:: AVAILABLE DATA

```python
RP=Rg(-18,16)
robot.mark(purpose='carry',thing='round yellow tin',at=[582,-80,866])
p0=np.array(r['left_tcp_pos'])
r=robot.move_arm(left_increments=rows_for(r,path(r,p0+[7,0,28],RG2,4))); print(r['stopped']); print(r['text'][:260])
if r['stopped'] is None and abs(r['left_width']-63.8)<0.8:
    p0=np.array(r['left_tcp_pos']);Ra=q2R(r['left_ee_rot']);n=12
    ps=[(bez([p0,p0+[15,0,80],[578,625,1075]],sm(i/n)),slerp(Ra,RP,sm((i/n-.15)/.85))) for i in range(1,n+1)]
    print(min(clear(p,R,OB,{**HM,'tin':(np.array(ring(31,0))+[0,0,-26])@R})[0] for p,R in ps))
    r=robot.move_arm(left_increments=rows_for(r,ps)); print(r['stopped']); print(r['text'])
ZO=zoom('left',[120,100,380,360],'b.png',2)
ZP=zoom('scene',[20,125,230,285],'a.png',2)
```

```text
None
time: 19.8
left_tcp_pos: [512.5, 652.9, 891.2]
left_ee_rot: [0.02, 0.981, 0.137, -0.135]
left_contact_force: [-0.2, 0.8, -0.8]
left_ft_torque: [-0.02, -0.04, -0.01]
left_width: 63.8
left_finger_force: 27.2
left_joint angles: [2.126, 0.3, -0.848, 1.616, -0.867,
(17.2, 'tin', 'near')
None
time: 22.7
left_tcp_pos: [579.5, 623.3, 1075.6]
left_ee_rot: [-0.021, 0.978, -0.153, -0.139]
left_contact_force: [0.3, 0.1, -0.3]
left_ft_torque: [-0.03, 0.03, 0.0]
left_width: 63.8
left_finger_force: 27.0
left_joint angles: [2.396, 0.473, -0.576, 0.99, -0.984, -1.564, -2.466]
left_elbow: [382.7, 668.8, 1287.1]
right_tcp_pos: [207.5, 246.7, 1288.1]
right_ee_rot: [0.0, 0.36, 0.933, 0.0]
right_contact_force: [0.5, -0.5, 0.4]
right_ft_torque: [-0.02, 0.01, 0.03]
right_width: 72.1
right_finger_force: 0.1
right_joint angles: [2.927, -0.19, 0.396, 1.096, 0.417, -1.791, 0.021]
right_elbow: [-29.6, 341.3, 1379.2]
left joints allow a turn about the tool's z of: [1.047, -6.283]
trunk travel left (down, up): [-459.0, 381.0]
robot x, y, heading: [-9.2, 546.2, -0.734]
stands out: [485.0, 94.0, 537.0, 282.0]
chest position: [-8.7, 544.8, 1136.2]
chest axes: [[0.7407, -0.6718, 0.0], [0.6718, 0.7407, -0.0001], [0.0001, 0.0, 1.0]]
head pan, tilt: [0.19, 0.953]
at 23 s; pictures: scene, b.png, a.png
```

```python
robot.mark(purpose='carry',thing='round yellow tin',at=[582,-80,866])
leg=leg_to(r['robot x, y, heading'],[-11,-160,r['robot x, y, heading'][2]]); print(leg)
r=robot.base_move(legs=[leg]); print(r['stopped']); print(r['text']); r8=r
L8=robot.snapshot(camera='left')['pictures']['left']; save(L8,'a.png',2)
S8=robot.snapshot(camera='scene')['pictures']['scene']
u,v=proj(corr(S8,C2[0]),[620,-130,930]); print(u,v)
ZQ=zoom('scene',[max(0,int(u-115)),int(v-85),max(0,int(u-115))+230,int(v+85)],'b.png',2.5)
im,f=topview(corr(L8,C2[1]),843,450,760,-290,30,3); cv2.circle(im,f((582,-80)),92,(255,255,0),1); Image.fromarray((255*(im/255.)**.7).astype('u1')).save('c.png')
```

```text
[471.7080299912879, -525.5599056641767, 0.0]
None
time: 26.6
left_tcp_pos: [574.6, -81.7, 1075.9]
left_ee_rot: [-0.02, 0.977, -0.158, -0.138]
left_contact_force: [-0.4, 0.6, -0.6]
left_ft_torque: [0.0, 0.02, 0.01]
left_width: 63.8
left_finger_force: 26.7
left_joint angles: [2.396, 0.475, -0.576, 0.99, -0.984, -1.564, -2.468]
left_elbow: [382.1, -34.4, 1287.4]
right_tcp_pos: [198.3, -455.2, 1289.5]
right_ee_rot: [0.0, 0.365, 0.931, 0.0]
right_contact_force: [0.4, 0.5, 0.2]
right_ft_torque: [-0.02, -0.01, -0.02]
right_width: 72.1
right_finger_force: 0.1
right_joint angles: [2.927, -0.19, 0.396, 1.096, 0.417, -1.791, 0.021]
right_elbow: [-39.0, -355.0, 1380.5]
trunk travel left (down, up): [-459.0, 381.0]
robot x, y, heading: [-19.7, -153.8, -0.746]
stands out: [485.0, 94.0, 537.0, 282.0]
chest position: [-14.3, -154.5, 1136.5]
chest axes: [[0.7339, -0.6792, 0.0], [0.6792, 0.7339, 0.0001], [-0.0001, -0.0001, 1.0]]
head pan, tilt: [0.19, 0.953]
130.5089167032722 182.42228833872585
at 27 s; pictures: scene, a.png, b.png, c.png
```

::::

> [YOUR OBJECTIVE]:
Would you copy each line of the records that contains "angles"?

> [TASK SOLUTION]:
left_joint angles: [2.126, 0.3, -0.848, 1.616, -0.867,
left_joint angles: [2.396, 0.473, -0.576, 0.99, -0.984, -1.564, -2.466]
right_joint angles: [2.927, -0.19, 0.396, 1.096, 0.417, -1.791, 0.021]
left_joint angles: [2.396, 0.475, -0.576, 0.99, -0.984, -1.564, -2.468]
right_joint angles: [2.927, -0.19, 0.396, 1.096, 0.417, -1.791, 0.021]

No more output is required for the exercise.